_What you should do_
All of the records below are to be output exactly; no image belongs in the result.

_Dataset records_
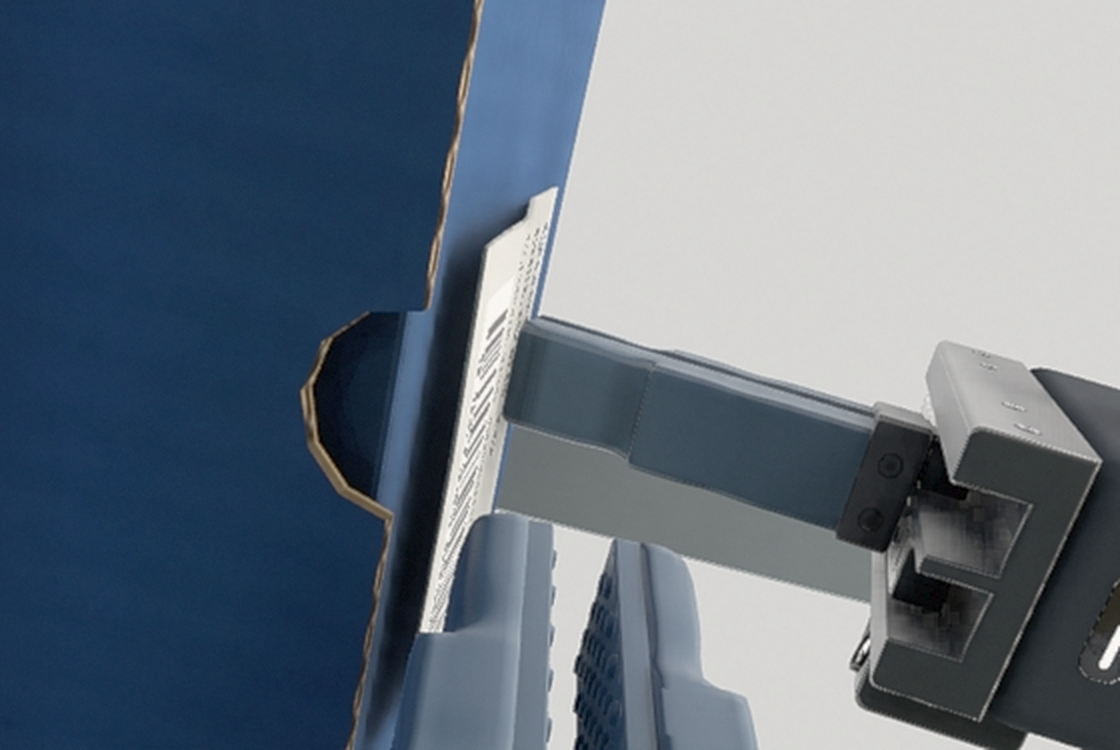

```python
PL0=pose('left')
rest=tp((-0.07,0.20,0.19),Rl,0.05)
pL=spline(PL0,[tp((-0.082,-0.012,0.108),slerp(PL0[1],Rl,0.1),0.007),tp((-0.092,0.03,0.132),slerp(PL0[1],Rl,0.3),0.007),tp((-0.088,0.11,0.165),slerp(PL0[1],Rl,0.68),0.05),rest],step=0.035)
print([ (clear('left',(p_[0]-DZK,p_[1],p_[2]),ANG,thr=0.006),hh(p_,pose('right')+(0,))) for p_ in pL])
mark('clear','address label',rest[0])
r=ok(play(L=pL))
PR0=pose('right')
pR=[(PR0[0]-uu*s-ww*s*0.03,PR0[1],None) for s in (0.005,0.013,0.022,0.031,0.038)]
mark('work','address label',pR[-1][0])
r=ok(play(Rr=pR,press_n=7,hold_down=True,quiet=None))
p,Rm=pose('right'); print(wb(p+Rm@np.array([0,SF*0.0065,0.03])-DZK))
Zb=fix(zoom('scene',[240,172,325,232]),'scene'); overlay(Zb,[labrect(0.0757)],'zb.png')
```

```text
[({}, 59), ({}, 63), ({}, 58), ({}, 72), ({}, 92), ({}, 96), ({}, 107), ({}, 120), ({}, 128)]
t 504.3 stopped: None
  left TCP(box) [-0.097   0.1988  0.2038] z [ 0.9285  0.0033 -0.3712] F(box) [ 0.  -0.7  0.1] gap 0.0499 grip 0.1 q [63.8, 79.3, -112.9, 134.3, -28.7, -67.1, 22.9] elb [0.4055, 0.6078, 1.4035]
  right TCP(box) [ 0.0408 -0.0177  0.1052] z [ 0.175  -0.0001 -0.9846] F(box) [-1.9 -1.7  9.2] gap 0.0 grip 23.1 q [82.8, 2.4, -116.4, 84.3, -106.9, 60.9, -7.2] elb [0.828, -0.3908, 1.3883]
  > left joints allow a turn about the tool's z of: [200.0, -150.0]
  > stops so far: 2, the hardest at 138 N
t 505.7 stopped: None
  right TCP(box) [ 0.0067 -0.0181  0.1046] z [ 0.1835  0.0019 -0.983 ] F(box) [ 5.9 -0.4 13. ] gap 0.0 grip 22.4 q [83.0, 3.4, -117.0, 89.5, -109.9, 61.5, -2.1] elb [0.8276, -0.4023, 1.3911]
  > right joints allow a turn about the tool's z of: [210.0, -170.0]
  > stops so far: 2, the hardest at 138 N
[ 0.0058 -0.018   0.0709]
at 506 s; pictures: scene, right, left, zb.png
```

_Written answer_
```python
PL0=pose('left')
rest=tp((-0.07,0.20,0.19),Rl,0.05)
pL=spline(PL0,[tp((-0.082,-0.012,0.108),slerp(PL0[1],Rl,0.1),0.007),tp((-0.092,0.03,0.132),slerp(PL0[1],Rl,0.3),0.007),tp((-0.088,0.11,0.165),slerp(PL0[1],Rl,0.68),0.05),rest],step=0.035)
print([ (clear('left',(p_[0]-DZK,p_[1],p_[2]),ANG,thr=0.006),hh(p_,pose('right')+(0,))) for p_ in pL])
mark('clear','address label',rest[0])
r=ok(play(L=pL))
PR0=pose('right')
pR=[(PR0[0]-uu*s-ww*s*0.03,PR0[1],None) for s in (0.005,0.013,0.022,0.031,0.038)]
mark('work','address label',pR[-1][0])
r=ok(play(Rr=pR,press_n=7,hold_down=True,quiet=None))
p,Rm=pose('right'); print(wb(p+Rm@np.array([0,SF*0.0065,0.03])-DZK))
Zb=fix(zoom('scene',[240,172,325,232]),'scene'); overlay(Zb,[labrect(0.0757)],'zb.png')
```

```text
[({}, 59), ({}, 63), ({}, 58), ({}, 72), ({}, 92), ({}, 96), ({}, 107), ({}, 120), ({}, 128)]
t 504.3 stopped: None
  left TCP(box) [-0.097   0.1988  0.2038] z [ 0.9285  0.0033 -0.3712] F(box) [ 0.  -0.7  0.1] gap 0.0499 grip 0.1 q [63.8, 79.3, -112.9, 134.3, -28.7, -67.1, 22.9] elb [0.4055, 0.6078, 1.4035]
  right TCP(box) [ 0.0408 -0.0177  0.1052] z [ 0.175  -0.0001 -0.9846] F(box) [-1.9 -1.7  9.2] gap 0.0 grip 23.1 q [82.8, 2.4, -116.4, 84.3, -106.9, 60.9, -7.2] elb [0.828, -0.3908, 1.3883]
  > left joints allow a turn about the tool's z of: [200.0, -150.0]
  > stops so far: 2, the hardest at 138 N
t 505.7 stopped: None
  right TCP(box) [ 0.0067 -0.0181  0.1046] z [ 0.1835  0.0019 -0.983 ] F(box) [ 5.9 -0.4 13. ] gap 0.0 grip 22.4 q [83.0, 3.4, -117.0, 89.5, -109.9, 61.5, -2.1] elb [0.8276, -0.4023, 1.3911]
  > right joints allow a turn about the tool's z of: [210.0, -170.0]
  > stops so far: 2, the hardest at 138 N
[ 0.0058 -0.018   0.0709]
at 506 s; pictures: scene, right, left, zb.png
```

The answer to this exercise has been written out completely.